ビートたけしの名言集「レトルトのキムチ鍋に『やたらうめーな』」 (1/2ページ)
13年程前。一時期、殿と二人きりで、タップダンスの稽古を週6日ペースでやっていたことがありました。
「ちくしょ! ジジイになったらピアノとタップのショーをやってやる!」
といった発言を当時よく漏らしていた殿は、仕事を終えるとまっすぐ自宅地下室の稽古場へ入り、「くぁっ! 足が動かねーな!」と、声を出しながら、床に汗を垂らし、恐ろしく真剣にステップを踏んでいました。で、2時間程やると、「じゃー寿司でも行くか」もしくは「今日は鰻でもとるか」となり、外食か出前で食事を済ますのが常だったのですが、ある日、
「何か店の飯も飽きたな。お前、鍋か何か作れねーか?」
と、殿よりリクエストが入ったのです。
当時は料理などほとんどしたことのないわたくしでしたが、〈殿に好かれたい〉といった気持ちから、「ハイ。

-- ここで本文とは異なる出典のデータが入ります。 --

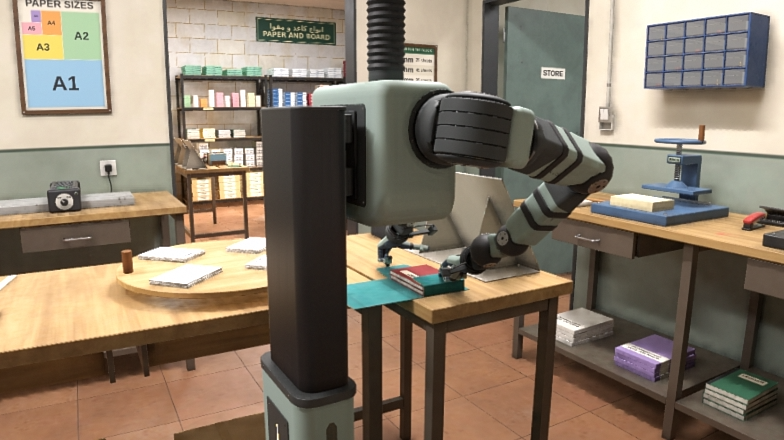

鍋ぐらいならすぐにできますけど」と、何食わぬ顔で即答し、行くと必ずエロい奥様がいる南青山の高級スーパーへ出て、〈キムチ鍋なら大味でもごまかせるだろう〉といった目論見のもと、買い物を済ませて、思いっきりレトルトのスープを使用した簡単キムチ鍋をこさえたのです。そんな鍋を口にした殿は、
「やたらうめーな。何だお前、どっかで料理やってたのか?」
と、うれしい反応を口にされたので、こちらも、「ハイ。父が仕事でよく韓国に行ってたので、キムチ鍋はわりと得意なんです」と、よく聞いたら答えになってない怪しい理由を述べると、2時間必死に汗を流した後の、今思えば空腹で正常な判断ができなかった殿は、「だからか!」と、一人勝手に納得してはヒザを叩いたのでした。
で、その日から、「お前、今日もキムチ鍋いけるか(作れるか)?」といった殿からの催促が毎晩あり、結局、6日間連続して二人してキムチ鍋をつつく夜が続いたのです。